Although many shoppers will
return to physical stores this holiday season, online shopping remains a driving force behind peak-season shipping challenges, especially when it comes to the last mile. Consumers still want fast, free shipping if they can get it—without any delays or disruptions to their holiday deliveries.
One disruptor that gets a lot of headlines this time of year is package theft—committed by so-called “porch pirates.” These are thieves who snatch parcels from front stairs, side porches, and driveways in neighborhoods across the country. The problem adds up to billions of dollars in stolen merchandise each year—not to mention headaches for shippers, parcel delivery companies, and, of course, consumers.
Given the scope of the problem, it’s no wonder online shoppers are worried about it—especially during holiday season. In its annual report on package theft trends, released in October, the
security-focused research and product review firm Security.org found that:
17% of Americans had a package stolen in the past three months, with the typical stolen parcel worth about $50. Some 44% said they’d had a package taken at some point in their life.
Package thieves poached more than $8 billion in merchandise over the past year.
18% of adults said they’d had a package stolen that contained a gift for someone else.
Ahead of the holiday season, 88% of adults said they were worried about theft of online purchases, with more than a quarter saying they were “extremely” or “very” concerned.
But it doesn’t have to be that way. There are some low-tech steps consumers can take to help guard against porch piracy along with some high-tech logistics-focused innovations in the pipeline that can protect deliveries in the last mile. First, some common-sense advice on avoiding package theft from the Security.org research:
Install a doorbell camera, which is a relatively low-cost deterrent.
Bring packages inside promptly or arrange to have them delivered to a secure location if no one will be at home.
Consider using click-and-collect options when possible.
If the retailer allows you to specify delivery-time windows, consider doing so to avoid having packages sit outside for extended periods.
These steps may sound basic, but they are by no means a given: Fewer than half of Americans consider the timing of deliveries, less than a third have a doorbell camera, and nearly one-fifth take no precautions to prevent package theft, according to the research.

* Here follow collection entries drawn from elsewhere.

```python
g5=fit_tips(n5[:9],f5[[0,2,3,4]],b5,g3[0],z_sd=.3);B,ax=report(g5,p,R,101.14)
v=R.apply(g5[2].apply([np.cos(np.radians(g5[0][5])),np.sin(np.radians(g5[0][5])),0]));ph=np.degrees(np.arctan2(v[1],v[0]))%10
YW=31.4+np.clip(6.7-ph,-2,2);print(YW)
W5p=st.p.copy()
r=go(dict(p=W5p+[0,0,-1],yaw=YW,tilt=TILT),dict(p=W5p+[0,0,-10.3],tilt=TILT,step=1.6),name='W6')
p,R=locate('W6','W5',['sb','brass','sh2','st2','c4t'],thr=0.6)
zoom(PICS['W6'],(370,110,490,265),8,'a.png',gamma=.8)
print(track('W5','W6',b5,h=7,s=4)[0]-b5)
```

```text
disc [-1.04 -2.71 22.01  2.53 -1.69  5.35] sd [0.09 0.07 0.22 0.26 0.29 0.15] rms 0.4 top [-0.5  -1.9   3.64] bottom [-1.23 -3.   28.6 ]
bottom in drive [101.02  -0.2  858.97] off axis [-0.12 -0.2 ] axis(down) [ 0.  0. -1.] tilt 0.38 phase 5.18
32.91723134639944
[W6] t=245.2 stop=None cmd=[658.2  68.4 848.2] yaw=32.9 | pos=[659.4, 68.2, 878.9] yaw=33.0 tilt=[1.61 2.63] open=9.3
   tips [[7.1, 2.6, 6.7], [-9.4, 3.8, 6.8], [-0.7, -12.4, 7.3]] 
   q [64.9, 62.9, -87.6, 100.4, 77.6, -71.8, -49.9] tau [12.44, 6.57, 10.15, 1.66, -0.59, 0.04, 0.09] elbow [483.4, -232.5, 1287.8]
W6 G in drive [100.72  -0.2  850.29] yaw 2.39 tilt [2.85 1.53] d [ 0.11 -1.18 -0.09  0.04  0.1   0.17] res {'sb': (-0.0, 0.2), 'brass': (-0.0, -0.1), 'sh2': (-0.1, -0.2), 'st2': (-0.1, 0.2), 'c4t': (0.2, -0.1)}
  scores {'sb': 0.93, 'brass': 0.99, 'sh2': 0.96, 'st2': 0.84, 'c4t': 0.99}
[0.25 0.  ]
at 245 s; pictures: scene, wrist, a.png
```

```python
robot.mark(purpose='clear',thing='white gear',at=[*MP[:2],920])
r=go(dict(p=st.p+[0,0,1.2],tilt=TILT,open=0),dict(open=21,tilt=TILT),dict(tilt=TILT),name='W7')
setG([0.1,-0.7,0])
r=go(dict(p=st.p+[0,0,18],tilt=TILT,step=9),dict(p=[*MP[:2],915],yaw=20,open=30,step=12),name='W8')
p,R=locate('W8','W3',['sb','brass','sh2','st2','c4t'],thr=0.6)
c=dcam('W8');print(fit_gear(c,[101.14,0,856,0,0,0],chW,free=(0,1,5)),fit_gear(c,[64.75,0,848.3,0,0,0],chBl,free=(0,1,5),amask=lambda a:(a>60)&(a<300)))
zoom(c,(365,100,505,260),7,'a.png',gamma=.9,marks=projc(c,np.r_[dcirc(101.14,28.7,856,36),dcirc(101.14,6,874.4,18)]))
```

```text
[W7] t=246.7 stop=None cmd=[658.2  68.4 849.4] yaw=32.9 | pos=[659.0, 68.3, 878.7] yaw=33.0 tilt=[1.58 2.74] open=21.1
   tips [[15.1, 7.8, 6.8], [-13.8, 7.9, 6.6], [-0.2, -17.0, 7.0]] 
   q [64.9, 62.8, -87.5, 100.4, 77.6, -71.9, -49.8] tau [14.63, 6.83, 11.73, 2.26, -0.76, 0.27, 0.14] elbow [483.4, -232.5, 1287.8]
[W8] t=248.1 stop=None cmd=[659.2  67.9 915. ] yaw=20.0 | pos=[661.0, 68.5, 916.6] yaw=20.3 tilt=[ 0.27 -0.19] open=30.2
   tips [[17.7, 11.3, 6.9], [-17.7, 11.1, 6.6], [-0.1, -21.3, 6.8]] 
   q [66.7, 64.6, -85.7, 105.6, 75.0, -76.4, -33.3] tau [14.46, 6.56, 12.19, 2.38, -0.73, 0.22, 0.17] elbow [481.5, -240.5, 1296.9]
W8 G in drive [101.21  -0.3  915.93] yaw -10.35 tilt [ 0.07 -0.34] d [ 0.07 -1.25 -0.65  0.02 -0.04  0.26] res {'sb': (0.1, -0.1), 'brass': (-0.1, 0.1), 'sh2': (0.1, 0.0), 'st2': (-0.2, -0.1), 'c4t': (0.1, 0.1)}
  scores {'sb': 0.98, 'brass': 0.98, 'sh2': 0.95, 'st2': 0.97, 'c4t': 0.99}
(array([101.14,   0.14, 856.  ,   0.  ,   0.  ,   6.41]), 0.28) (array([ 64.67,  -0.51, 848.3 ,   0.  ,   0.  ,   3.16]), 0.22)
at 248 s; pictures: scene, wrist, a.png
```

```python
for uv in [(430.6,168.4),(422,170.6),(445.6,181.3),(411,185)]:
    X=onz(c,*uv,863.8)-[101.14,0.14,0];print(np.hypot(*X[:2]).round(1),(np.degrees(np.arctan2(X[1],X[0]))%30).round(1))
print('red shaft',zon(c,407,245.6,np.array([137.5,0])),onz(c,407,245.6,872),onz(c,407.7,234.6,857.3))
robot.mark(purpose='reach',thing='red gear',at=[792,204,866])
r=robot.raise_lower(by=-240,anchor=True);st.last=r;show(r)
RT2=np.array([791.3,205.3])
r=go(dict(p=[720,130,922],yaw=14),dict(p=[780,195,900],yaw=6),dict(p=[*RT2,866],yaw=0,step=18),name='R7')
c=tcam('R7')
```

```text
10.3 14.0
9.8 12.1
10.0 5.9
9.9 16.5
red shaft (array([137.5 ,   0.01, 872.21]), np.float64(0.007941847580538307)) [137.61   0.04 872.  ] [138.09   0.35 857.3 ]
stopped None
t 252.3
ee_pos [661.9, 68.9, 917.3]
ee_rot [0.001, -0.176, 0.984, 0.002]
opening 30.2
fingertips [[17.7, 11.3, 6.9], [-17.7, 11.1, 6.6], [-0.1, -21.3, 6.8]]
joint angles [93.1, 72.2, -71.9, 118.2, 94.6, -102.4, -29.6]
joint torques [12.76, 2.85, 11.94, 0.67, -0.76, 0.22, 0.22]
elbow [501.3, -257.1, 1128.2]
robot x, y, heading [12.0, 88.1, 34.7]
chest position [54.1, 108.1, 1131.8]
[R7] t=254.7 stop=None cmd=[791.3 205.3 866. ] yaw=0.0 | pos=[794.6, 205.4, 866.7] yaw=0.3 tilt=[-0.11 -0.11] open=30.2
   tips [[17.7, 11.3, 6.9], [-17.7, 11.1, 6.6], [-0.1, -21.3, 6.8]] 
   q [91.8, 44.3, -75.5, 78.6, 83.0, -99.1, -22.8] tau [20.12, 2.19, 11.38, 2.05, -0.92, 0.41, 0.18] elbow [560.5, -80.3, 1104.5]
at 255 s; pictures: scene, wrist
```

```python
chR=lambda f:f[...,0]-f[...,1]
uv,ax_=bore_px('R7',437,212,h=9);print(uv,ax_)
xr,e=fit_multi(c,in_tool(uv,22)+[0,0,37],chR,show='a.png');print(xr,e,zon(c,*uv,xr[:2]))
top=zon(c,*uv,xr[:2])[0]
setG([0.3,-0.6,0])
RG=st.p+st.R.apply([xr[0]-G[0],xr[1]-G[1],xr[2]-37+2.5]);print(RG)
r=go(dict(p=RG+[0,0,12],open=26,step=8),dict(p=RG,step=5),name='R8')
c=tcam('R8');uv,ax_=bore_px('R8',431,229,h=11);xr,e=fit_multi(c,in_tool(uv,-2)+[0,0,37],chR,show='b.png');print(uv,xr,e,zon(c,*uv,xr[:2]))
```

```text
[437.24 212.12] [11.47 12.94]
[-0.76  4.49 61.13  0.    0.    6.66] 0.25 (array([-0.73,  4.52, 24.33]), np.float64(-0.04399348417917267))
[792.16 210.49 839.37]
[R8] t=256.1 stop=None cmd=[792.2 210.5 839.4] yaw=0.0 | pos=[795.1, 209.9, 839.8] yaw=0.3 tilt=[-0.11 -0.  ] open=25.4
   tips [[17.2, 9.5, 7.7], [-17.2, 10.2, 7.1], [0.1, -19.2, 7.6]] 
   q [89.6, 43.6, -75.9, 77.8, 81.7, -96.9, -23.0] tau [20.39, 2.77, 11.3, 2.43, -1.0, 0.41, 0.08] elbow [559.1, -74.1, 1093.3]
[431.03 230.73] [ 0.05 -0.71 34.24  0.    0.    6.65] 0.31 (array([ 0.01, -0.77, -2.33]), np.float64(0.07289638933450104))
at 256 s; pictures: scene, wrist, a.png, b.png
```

Tech vendors are stepping up to help. One example is
Arrive AI, which develops smart mailboxes for last-mile delivery and pickup. The company says its Mailbox-as-a-Service (MaaS) platform will revolutionize the last mile by building a network of parcel-storage boxes that can be accessed by people, drones, or robots. In a nutshell: Packages are placed into a weatherproof box via drone, robot, driverless carrier, or traditional delivery method—and no one other than the rightful owner can access it.
Although the platform is still in development, the company already offers solutions for business clients looking to secure high-value deliveries and sensitive shipments. The health-care industry is one example: Arrive AI offers secure drone delivery of medical supplies, prescriptions, lab samples, and the like to hospitals and other health-care facilities. The platform provides real-time tracking, chain-of-custody controls, and theft-prevention features. Arrive is conducting short-term deployments between logistics companies and health-care partners now, according to a company spokesperson.
The MaaS solution has a pretty high cool factor. And the common-sense best practices just seem like solid advice. Maybe combining both is the key to a more secure last mile—during peak shipping season and throughout the year as well.